Migration

À la recherche de réponses

Il y a un an, Dennis Van Vossel commençait à visiter les centres de détention des étrangers, d’abord pour l’ONG Vluchtelingenwerk Vlaanderen, ensuite en tant que membre du JRS. Il raconte ici ce qu’il y a vu.

JPEG - 76 kioAvant que je n’entame mes visites en centre fermé, je savais peu de choses sur la migration. J’ai grandi à la campagne et mes amis portaient tous des noms ‘belges’. Je n’avais qu’une petite connaissance livresque : des articles de journaux ou de revues ou d’ouvrages de référence plus importants, mais pas de réelle expérience. Mes amis et connaissances, ma famille et mes professeurs, personne dans mon entourage ne pouvait me raconter quoi que ce soit sur une rencontre qu’ils auraient faite avec des migrants. Par contre, nombreux sont ceux qui savent ce qu’est la migration : elle est bonne pour l’économie, disent-ils ; ou ce sont tous des criminels ou des terroristes ; ou ils viennent pour profiter de notre ‘système’ ; ou nous devons accepter leur arrivée chez nous parce qu’ils ont besoin d’aide. Tous ces propos ne m’avançaient guère. Je me sentais ignorant : partout on parlait de la migration et je ne savais pas ce qu’elle signifiait.

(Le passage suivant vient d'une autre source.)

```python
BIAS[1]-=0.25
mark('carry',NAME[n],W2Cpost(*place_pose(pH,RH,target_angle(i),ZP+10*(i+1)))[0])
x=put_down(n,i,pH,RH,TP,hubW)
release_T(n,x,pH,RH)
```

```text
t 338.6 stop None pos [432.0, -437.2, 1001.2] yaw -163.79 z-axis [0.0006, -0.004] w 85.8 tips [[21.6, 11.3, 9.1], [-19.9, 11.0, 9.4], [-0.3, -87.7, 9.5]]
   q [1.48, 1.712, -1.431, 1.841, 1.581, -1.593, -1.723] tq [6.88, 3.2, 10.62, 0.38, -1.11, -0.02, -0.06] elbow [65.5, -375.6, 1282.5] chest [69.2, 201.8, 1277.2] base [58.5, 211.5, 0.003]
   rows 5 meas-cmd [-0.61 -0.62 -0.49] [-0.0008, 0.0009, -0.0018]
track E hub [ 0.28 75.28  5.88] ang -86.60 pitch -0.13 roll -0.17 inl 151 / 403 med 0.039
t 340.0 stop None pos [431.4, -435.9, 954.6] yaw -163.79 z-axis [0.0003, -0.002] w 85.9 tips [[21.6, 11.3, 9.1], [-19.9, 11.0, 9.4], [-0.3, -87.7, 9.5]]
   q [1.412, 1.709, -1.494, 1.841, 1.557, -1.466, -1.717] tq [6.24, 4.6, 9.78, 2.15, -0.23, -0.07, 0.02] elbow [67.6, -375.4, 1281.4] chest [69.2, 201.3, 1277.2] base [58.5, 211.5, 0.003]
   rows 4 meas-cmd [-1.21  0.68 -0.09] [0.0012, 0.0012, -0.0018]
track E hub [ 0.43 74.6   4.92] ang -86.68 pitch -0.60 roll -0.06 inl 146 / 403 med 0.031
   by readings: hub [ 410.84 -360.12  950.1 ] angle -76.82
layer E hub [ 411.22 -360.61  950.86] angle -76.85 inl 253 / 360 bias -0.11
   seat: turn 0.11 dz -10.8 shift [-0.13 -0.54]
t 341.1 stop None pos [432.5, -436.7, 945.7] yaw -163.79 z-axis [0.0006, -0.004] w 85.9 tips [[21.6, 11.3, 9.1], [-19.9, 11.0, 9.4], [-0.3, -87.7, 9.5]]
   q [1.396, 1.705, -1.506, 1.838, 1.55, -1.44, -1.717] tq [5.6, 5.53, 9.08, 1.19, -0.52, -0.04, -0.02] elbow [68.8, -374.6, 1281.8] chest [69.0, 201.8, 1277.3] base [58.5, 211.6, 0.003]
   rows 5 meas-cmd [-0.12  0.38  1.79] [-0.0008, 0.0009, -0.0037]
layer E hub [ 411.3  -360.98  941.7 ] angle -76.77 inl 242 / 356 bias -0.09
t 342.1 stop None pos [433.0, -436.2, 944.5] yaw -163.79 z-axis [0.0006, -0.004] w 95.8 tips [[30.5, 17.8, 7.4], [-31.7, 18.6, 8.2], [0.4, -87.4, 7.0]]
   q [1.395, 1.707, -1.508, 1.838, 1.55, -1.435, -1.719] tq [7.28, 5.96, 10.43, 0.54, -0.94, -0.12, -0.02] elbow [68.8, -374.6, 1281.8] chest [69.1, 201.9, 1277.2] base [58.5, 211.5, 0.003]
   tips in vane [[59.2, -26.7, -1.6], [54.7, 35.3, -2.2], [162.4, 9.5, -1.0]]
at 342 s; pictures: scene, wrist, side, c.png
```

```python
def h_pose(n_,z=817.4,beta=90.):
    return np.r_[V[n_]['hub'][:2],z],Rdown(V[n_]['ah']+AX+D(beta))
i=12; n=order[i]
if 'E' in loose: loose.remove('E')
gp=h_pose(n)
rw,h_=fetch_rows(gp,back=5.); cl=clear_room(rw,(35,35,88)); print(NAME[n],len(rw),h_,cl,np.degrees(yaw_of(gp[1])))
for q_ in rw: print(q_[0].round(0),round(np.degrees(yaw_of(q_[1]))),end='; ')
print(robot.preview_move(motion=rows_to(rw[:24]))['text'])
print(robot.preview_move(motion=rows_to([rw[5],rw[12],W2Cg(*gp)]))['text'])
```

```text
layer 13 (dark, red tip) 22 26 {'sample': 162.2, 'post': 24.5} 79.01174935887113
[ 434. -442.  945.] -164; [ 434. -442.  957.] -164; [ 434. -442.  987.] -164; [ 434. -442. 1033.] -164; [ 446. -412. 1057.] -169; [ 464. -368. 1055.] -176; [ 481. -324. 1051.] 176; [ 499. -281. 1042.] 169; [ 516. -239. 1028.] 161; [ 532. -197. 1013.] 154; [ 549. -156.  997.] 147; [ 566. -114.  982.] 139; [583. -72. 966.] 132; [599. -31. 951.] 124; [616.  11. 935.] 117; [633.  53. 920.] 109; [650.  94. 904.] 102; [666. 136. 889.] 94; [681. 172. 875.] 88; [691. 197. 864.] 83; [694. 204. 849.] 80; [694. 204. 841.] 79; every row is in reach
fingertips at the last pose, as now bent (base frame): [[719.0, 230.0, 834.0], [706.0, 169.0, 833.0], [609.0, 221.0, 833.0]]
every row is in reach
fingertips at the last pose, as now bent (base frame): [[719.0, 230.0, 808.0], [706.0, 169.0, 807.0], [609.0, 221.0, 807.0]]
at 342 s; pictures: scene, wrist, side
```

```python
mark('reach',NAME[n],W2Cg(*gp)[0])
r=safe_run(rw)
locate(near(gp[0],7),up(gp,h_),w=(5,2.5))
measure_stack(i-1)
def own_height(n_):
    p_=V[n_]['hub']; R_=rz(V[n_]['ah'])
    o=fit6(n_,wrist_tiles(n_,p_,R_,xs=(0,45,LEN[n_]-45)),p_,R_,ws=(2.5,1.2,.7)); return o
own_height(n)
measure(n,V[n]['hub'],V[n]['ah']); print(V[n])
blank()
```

Cette ignorance me rongeait. Durant mes études, j’ai bien rencontré ici ou là un migrant de la deuxième, troisième ou quatrième génération, mais en fin de compte ces rencontres ne me faisaient guère avancer. Ils étaient des Belges comme les autres, parfois habillés autrement, mais Belges tout de même. Je ne savais toujours pas non plus sur quoi portaient les débats politiques. La migration : ce sont des gens qui, au début, n’étaient pas chez nous, et qui y sont maintenant : est-ce permis ? Maggie De Block dit ‘oui mais non’, Theo Francken dit ‘non mais oui’ et d’autres encore racontent que nous avons besoin des migrants pour aller à l’encontre du vieillissement de notre population.

Je voulais tout de même une fois les rencontrer, ces migrants. Je suis donc devenu visiteur dans un centre fermé. Car il paraît que nombre de ceux qu’on appelle ‘demandeurs d’asile’, ‘étrangers’ ou même ‘illégaux’ sont enfermés. Je ne le savais pas, mais apparemment nos autorités placent en centres fermés les migrants qui n’ont pas de papiers, afin de les renvoyer dans leur pays d’origine.

Je me rappelle encore toujours le premier homme avec qui j’ai parlé là-bas. Son signalement : masculin, homosexuel, noir, autour de la quarantaine, numéro B18. Suivent ensuite de nombreux autres. Me revient le souvenir de Dorian… Un étudiant comme je l’étais alors. Plus préoccupé par le mal de dos de l’homme à côté de lui que par sa propre situation, pourtant désespérée. Il était toujours aimable mais parlait peu de lui-même. Un jour la direction m’a fait savoir qu’il avait été déplacé ailleurs car il avait fait une tentative de suicide. C’en était trop pour lui.

Je ne regrette aucune des rencontres faites. Ces gens ont vécu tant de choses : des amis qui meurent en mer, des femmes excisées, des bombes qui explosent à leurs oreilles, l’expédition mortelle à travers la désert…Parfois ça me rentre dans la peau, tous ces récits. Maintenant que je suis apparemment devenu un ‘spécialiste’ , il arrive qu’on me demande, : ‘et toi, que ferais-tu ?’, ‘de quelle politique migratoire avons-nous besoin ?’ ‘des frontières ouvertes ?’, ‘des frontières fermées ?’ ‘des barrières ? des allocations ? du travail ? des menottes ?’

Je n’ai pas de réponse toute faite. Pas de solution magique ni de vérité absolue. Mais il est une chose que je peux tout de même dire : rencontrer quelqu’un face à face, le regarder droit dans les yeux et lui demander comment il voit les choses, voilà qui en apprend plus qu’un million de tweets.